Разговор этот происходил в библиотеке аббатства Бермондси, среди старинных, покрытых пылью веков пергаментных свитков и фолиантов на цепочках. Барристер Майлз Вавасур и монах Джолланд сидели рядом за длинным столом, перед ними лежал список «Expositio Apocalypseos»Примасия, [73]и они обсуждали его сетования на жадность и жестокосердие некоторых епископов второго века. Человек сторонний, случись ему увидеть этих совсем разных людей вместе, немало удивился бы тому, что законник столь высокого звания откинул с головы свой белый шелковый капюшон, чтобы без церемоний беседовать с рядовым монахом. Но Майлз Вавасур хорошо знал цену скромному бенедиктинцу. Джолланд, кладезь познаний, много лет трудился над комментарием к «Historia Ecclesiastica Brittaniarum et maxime gentis Anglorum»Беды [74]и считался величайшим знатоком ранней истории Англии и английской церкви. Однако, при всем уважении к учености монаха, Вавасур приехал к нему с иной целью — проверить, сколь крепка его вера, и узнать, распространяется ли она на все, что связано с его Богом. Подобно прочим членам общества «Доминус», Вавасур ничуть не верил в то, перед чем благоговел простой люд. Человек умный, любознательный, порывистый, он вдобавок, как истый законник, питал особое пристрастие к дебатам и острой полемике. Словно стремясь приоткрыть истинный характер барристера, природа наделила его крупным носом и большим ртом. Хотя в Бермондзи он приехал и для того, чтобы разузнать подробности некоторых чудес, связанных с историей аббатства Гластонбери, разговор пошел по иному руслу. В мире непременно будут происходить новые важные события, уверенно заявил монах.

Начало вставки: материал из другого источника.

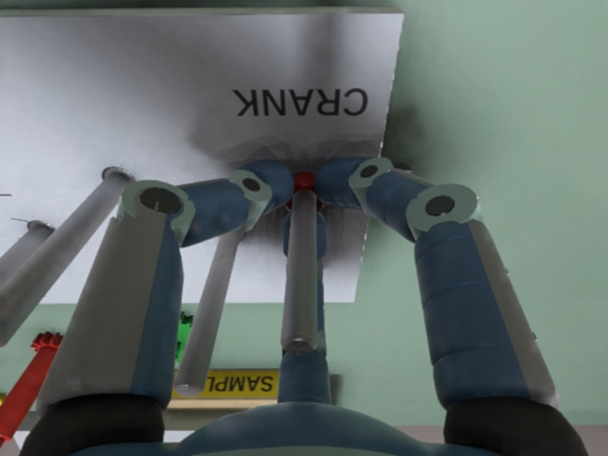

Незадолго до этой встречи Джолланд услышал о странном случае, приключившемся совсем неподалеку, в Сатерке. Молодая пара, занимавшаяся пошивом башмаков, оставила в снятой ими лавке одномесячную дочку по имени Джоан де Эрлонд; пока девочка мирно спала в колыбельке, родители решили пройтись перед вечерней молитвой по торговой улице до моста, но по оплошности неплотно закрыли дверь в лавку. С улицы в дом забрел хряк и, хотя малышка была туго запеленута, нанес ей, как выразился Джолланд, «смертельный укус в правый висок». Вернувшись домой, мать ужаснулась, схватила ребенка на руки, но к полуночи девочка угасла. Ничего больше об этом происшествии монах не знал, однако оно заново разожгло в нем острый интерес к роли, которую играет в человеческой жизни рок. Суждено ли было тому хряку пожрать младенца? И не отмечены ли животные знаком того или иного небесного тела?

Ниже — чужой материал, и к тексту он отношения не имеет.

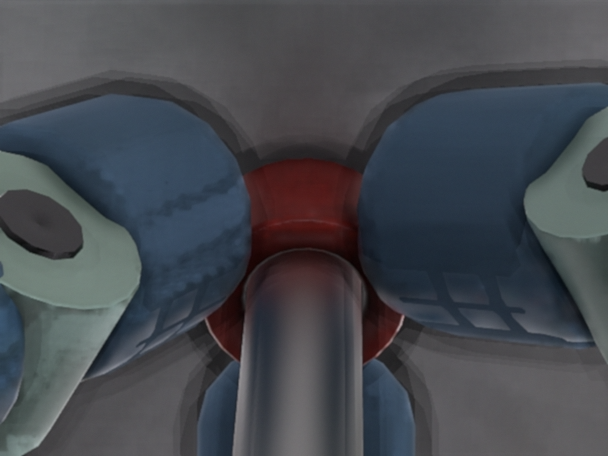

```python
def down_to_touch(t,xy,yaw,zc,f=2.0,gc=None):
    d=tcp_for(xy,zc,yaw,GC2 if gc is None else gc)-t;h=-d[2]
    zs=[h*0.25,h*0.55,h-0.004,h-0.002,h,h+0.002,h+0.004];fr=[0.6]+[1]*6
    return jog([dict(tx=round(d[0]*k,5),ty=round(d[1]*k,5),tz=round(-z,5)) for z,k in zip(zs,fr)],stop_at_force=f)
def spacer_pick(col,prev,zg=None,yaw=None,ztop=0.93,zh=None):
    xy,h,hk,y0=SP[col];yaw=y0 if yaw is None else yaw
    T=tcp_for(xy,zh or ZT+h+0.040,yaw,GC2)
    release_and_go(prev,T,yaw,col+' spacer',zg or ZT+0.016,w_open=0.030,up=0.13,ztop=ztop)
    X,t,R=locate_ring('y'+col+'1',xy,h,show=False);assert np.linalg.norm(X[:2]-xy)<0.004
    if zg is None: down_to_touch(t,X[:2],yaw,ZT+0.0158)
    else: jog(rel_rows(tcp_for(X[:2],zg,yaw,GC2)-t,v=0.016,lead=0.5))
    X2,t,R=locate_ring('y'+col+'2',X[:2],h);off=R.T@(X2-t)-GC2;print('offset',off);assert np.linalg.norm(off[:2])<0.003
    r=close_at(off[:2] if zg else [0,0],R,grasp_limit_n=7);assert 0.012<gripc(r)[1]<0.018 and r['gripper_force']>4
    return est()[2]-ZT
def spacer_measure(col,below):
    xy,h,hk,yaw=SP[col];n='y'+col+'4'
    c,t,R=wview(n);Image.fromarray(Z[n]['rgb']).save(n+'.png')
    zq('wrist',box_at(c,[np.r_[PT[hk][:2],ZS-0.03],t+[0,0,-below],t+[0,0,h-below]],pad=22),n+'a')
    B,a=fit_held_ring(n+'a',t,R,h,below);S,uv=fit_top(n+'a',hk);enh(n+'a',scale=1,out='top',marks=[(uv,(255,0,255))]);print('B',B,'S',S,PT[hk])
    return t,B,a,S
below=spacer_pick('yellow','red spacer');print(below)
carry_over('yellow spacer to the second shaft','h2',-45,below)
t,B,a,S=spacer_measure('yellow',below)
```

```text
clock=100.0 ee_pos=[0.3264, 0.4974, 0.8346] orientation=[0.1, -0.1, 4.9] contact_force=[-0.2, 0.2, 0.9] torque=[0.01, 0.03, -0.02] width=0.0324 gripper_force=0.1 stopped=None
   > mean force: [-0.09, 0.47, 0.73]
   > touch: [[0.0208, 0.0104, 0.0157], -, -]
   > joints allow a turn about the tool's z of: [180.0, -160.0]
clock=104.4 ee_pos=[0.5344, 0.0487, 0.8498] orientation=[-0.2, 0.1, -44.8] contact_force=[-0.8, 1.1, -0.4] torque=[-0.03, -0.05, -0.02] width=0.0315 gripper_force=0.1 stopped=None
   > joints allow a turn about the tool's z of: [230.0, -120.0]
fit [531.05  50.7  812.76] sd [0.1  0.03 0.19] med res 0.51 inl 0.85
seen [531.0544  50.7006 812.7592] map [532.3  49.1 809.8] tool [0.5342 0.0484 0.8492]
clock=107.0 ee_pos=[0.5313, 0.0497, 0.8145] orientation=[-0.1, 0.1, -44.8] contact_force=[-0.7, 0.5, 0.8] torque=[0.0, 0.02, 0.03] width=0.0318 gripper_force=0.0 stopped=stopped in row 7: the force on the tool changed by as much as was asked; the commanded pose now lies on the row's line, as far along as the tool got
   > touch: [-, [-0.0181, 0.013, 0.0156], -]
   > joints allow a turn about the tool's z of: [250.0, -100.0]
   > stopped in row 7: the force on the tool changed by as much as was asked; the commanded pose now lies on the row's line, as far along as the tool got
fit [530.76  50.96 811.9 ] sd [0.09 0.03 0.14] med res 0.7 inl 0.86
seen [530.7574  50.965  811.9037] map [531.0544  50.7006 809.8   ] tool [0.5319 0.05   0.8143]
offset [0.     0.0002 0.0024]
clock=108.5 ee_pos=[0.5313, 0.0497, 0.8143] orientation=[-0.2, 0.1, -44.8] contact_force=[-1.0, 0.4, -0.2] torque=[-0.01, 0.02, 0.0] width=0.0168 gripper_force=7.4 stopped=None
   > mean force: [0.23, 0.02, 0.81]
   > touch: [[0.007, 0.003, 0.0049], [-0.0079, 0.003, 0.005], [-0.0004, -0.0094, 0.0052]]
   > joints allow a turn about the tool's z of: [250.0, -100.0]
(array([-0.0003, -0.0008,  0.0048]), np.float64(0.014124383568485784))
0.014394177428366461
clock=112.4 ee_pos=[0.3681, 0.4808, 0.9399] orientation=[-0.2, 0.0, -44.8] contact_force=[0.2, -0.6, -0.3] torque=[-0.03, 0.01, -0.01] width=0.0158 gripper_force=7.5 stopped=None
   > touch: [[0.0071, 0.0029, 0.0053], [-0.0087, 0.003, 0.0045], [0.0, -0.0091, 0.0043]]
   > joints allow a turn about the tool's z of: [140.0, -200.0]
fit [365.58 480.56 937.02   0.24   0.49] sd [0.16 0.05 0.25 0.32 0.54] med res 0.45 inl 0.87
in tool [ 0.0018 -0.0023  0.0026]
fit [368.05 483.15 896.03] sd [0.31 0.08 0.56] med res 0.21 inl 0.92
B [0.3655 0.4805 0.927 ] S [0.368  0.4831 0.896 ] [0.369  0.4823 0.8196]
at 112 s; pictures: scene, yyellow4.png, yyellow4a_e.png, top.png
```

— Вообще говоря, даже если Венера соединилась с Юпитером, она все равно не могла противостоять злобе Марса на хряка. Однако же свод небесный продолжал вращение, и ребенок подпал под опасное влияние Сатурна, которое и предопределило его гибель. Во всяком случае, так утверждают многие.

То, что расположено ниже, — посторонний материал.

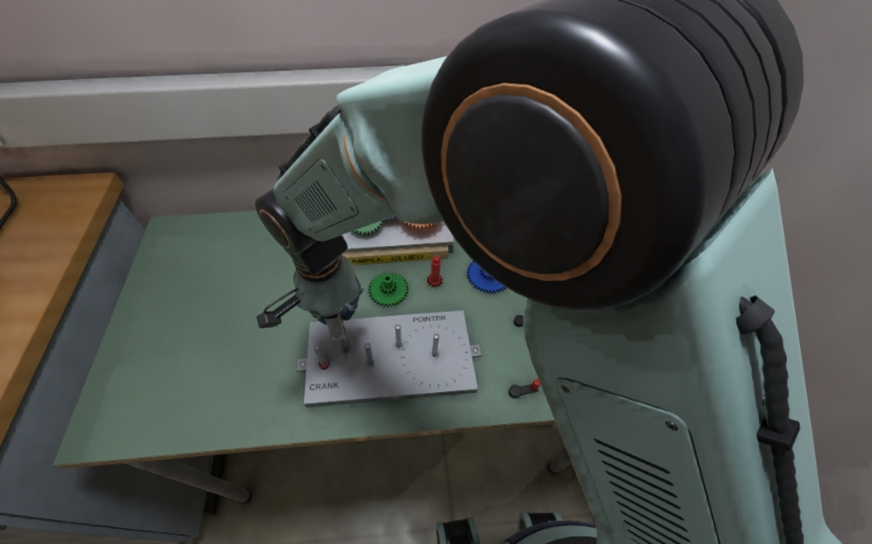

— Подобные доводы годятся лишь для малых детей. — Вавасура явно раздражало, что ученый человек рассуждает о подобных пустяках. — Ты мне напоминаешь ясновидцев, что пытаются разглядеть будущее в тазу с водой, прочесть его на блестящем лезвии меча или с помощью ослиной лопатки.
— Я, господин законник, отношусь к этому совсем не так серьезно, как вам показалось. Я лишь строю предположения. Многие, однако, верят, что все на свете предначертано и предрешено, даже количество душ, которым уготовано райское блаженство.